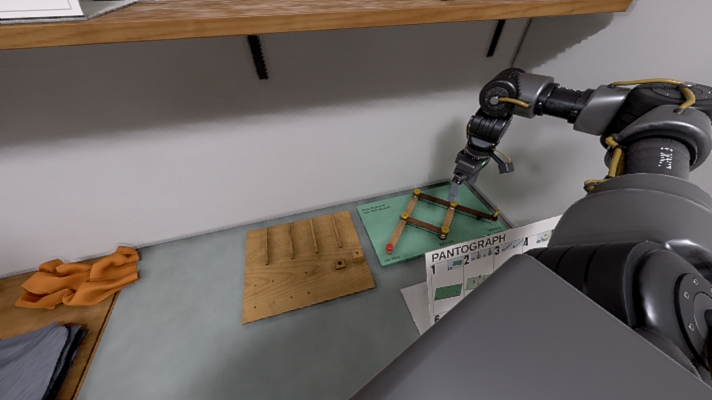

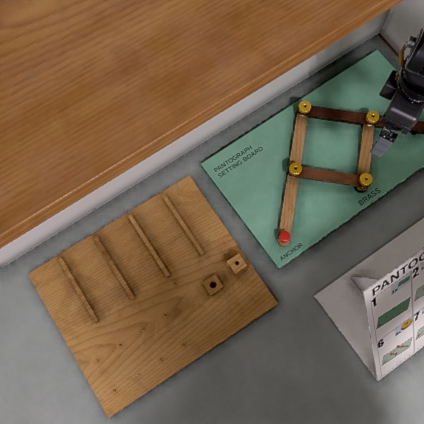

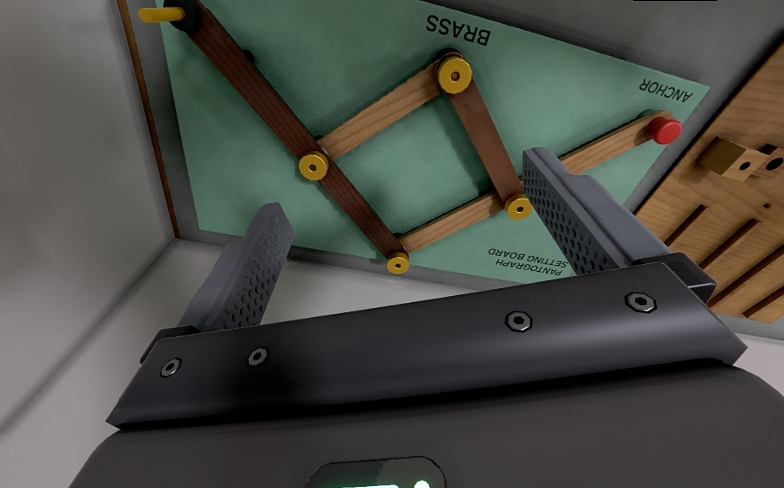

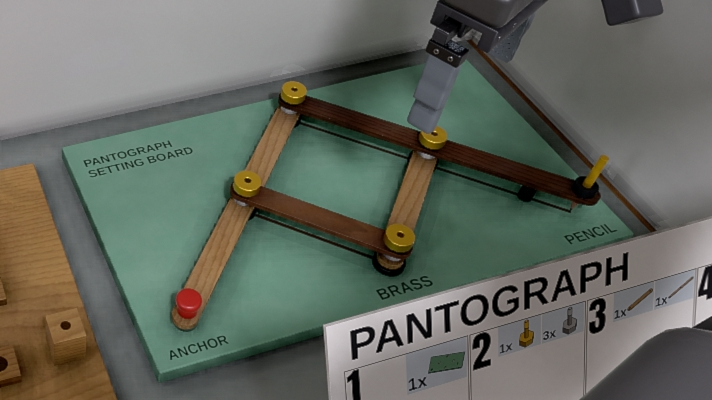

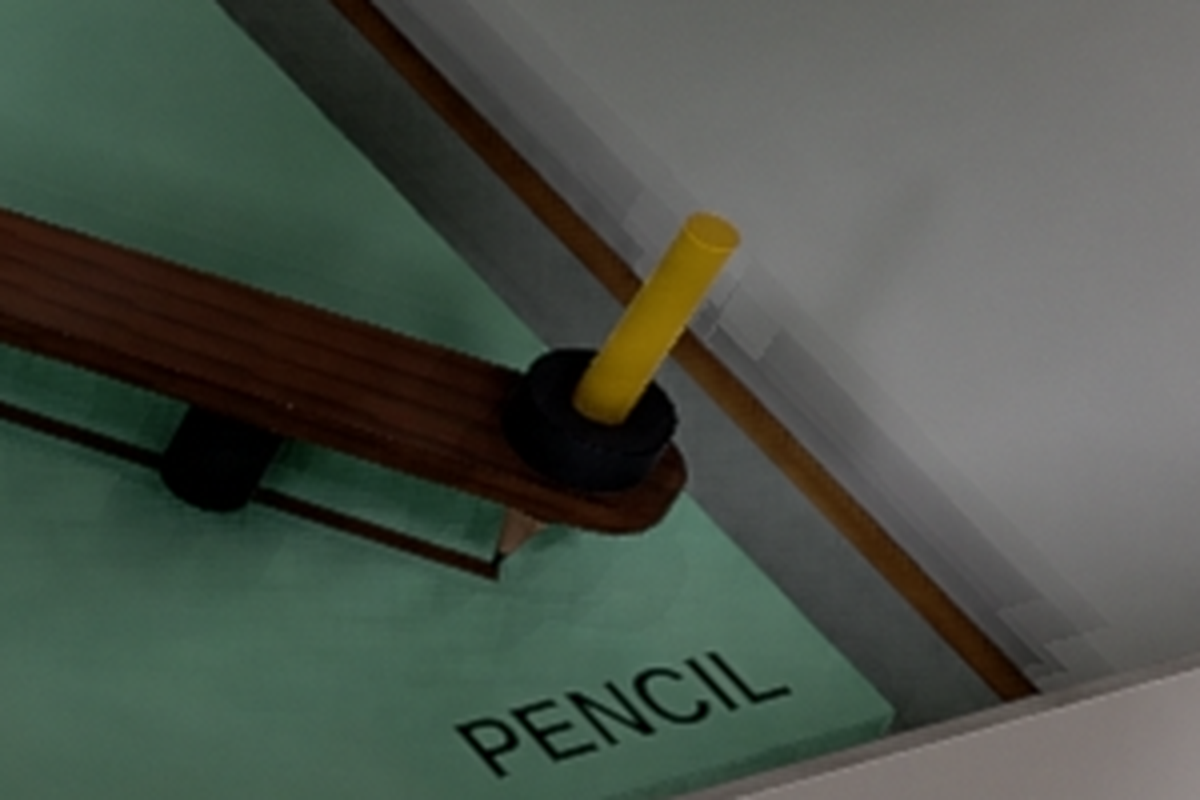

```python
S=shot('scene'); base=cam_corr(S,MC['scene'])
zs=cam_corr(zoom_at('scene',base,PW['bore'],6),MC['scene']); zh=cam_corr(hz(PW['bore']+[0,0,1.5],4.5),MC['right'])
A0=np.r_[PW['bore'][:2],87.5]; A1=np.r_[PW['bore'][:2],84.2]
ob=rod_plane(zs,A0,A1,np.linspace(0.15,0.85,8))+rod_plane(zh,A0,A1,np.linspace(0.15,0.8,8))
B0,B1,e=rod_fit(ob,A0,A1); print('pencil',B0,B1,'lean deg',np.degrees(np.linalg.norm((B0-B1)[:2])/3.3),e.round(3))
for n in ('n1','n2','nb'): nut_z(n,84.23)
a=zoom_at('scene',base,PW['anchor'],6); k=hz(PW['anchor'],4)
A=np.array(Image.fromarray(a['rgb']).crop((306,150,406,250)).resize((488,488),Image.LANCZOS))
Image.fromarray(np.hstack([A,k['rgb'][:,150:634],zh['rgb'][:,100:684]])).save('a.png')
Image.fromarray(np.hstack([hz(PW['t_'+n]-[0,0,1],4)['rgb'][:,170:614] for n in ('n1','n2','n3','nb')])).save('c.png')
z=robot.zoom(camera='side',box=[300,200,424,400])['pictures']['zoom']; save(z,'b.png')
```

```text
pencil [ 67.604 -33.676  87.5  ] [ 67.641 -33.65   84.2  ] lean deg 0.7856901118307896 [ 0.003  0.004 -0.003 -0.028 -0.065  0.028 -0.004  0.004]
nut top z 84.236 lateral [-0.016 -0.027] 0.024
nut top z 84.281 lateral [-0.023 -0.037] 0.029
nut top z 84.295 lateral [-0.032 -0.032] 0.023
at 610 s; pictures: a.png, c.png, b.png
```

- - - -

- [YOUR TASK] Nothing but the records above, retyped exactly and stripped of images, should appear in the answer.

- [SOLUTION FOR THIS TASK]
```python
S=shot('scene'); base=cam_corr(S,MC['scene'])
zs=cam_corr(zoom_at('scene',base,PW['bore'],6),MC['scene']); zh=cam_corr(hz(PW['bore']+[0,0,1.5],4.5),MC['right'])
A0=np.r_[PW['bore'][:2],87.5]; A1=np.r_[PW['bore'][:2],84.2]
ob=rod_plane(zs,A0,A1,np.linspace(0.15,0.85,8))+rod_plane(zh,A0,A1,np.linspace(0.15,0.8,8))
B0,B1,e=rod_fit(ob,A0,A1); print('pencil',B0,B1,'lean deg',np.degrees(np.linalg.norm((B0-B1)[:2])/3.3),e.round(3))
for n in ('n1','n2','nb'): nut_z(n,84.23)
a=zoom_at('scene',base,PW['anchor'],6); k=hz(PW['anchor'],4)
A=np.array(Image.fromarray(a['rgb']).crop((306,150,406,250)).resize((488,488),Image.LANCZOS))
Image.fromarray(np.hstack([A,k['rgb'][:,150:634],zh['rgb'][:,100:684]])).save('a.png')
Image.fromarray(np.hstack([hz(PW['t_'+n]-[0,0,1],4)['rgb'][:,170:614] for n in ('n1','n2','n3','nb')])).save('c.png')
z=robot.zoom(camera='side',box=[300,200,424,400])['pictures']['zoom']; save(z,'b.png')
```

```text
pencil [ 67.604 -33.676  87.5  ] [ 67.641 -33.65   84.2  ] lean deg 0.7856901118307896 [ 0.003  0.004 -0.003 -0.028 -0.065  0.028 -0.004  0.004]
nut top z 84.236 lateral [-0.016 -0.027] 0.024
nut top z 84.281 lateral [-0.023 -0.037] 0.029
nut top z 84.295 lateral [-0.032 -0.032] 0.023
at 610 s; pictures: a.png, c.png, b.png
```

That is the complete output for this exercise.